No estamos hablando de un queso moderno. Podemos rastrear su origen a la zona de Caserta y Salerno hasta llegar a tiempos de Roma, ya que Plinio el Viejo nos habla de sus primeras versiones. En la época medieval, ya en el siglo XII, encontramos más indicios de su existencia, hasta que, ya en el siglo XVI, aparece con su nombre por primera vez en un recetario.
Sin embargo, la elaboración de la mozzarella sufre un cambio con la llegada de los búfalos a Italia. Hasta entonces, se elaboraba con leche de vaca u oveja, pero la leche de búfala, con su cremosidad especial, se ganó el corazón de los italianos.

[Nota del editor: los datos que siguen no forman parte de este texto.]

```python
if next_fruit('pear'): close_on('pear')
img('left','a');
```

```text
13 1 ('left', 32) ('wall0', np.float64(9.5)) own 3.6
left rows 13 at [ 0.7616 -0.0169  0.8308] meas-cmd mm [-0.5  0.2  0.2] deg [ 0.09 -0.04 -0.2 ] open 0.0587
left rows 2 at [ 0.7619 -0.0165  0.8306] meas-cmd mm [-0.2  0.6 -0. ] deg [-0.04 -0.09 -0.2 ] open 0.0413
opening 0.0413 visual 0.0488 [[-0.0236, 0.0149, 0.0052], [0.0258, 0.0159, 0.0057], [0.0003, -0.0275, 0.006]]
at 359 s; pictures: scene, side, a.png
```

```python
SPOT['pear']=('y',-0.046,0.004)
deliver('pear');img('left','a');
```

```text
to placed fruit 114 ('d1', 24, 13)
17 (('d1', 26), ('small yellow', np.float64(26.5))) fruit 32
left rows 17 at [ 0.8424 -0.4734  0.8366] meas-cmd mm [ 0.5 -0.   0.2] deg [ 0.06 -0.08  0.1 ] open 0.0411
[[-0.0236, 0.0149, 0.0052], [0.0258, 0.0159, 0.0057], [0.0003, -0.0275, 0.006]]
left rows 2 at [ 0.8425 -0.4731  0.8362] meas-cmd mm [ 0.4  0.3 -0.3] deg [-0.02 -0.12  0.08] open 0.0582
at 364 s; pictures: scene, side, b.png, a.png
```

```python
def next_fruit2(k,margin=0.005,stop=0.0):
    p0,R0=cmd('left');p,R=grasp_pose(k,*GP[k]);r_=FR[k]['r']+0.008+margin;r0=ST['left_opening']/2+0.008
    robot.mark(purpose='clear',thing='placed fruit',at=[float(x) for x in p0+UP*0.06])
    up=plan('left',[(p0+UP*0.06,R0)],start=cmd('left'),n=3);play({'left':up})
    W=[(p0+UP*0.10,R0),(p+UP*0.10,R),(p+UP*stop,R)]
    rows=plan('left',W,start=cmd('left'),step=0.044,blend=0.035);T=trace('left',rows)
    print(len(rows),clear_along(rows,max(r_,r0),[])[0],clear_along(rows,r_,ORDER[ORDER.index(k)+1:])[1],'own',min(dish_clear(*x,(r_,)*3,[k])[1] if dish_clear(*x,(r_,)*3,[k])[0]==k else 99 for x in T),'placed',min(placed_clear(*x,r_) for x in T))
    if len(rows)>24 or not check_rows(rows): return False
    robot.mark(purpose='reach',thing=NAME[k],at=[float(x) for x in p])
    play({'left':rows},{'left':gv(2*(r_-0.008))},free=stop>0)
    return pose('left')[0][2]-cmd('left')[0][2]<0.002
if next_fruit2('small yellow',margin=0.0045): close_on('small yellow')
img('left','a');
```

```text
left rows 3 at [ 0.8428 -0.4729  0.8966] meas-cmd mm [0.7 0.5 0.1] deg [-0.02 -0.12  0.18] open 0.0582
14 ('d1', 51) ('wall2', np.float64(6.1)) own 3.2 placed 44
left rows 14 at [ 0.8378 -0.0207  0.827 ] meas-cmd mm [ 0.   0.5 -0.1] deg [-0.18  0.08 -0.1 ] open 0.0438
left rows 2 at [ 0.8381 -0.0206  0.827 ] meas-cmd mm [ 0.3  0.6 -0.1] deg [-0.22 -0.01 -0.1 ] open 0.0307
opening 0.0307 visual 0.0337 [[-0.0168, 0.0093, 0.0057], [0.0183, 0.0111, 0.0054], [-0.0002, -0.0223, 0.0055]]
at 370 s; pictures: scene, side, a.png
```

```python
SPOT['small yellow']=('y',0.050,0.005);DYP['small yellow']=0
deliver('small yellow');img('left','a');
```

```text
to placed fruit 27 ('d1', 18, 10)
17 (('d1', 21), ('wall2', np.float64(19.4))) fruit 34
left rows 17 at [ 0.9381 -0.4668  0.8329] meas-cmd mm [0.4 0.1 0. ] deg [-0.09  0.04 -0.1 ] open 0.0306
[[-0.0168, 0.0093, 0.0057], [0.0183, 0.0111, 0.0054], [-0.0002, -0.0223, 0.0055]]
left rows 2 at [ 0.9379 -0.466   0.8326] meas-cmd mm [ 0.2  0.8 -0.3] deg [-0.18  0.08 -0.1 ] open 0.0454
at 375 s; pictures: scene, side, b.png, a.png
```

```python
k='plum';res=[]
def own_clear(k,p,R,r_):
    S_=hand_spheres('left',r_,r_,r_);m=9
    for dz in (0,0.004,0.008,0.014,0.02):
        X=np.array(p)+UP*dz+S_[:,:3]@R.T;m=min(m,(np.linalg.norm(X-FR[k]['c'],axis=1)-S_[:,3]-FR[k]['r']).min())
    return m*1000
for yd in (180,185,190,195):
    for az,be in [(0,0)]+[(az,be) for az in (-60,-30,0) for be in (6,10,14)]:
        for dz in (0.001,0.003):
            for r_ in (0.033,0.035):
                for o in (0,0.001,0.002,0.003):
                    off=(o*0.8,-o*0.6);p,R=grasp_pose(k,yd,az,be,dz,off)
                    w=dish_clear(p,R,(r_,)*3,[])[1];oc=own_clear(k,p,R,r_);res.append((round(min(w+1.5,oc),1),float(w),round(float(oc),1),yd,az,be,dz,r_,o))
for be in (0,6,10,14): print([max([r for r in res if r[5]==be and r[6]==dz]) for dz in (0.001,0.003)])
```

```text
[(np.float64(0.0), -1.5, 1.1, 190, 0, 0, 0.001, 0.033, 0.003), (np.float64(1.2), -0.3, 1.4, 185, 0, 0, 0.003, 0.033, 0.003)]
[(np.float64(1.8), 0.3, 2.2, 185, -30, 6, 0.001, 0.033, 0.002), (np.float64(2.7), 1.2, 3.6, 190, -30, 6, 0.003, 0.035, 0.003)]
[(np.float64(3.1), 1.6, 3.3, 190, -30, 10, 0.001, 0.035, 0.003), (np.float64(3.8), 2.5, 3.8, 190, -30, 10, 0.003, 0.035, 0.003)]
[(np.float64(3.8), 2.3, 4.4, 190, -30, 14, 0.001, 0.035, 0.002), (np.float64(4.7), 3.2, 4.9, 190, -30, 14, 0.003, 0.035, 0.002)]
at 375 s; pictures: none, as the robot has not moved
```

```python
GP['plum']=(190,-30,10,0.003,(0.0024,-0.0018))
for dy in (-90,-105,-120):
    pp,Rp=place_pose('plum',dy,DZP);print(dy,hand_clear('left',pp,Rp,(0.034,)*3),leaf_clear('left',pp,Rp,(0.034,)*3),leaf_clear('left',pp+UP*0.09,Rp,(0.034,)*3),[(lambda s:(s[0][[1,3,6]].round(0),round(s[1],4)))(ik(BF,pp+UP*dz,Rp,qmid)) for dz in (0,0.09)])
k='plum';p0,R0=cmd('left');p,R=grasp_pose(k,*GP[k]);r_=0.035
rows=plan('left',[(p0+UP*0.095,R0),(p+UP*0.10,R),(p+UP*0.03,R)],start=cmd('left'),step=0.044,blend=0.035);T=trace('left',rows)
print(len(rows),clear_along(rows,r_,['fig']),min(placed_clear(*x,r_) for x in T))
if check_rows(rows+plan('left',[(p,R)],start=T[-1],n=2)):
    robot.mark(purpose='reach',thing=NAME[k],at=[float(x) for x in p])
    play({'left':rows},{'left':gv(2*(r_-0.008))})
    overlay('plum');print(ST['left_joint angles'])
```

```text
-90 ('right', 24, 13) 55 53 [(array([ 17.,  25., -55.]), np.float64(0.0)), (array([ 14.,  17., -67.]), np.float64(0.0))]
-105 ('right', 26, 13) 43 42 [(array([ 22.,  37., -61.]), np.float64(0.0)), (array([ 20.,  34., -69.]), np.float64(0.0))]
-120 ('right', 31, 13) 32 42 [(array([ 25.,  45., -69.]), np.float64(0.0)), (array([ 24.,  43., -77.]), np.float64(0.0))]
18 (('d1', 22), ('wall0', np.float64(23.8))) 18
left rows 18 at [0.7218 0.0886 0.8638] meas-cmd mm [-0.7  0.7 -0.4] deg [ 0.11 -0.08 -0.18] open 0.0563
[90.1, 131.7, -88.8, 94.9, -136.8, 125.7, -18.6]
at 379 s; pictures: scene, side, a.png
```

Su elaboración se inicia como el resto de quesos, separando el suero de la leche con el cuajo hasta obtener la cuajada, que se corta en cubos antes de cocerse en agua caliente a 60 grados. El resultado es una masa elástica que se estira y pliega hasta obtener la forma de bola que todos conocemos. Para su conservación se sumerge en una salmuera suave que, además, aporta el punto de sal correcto al queso.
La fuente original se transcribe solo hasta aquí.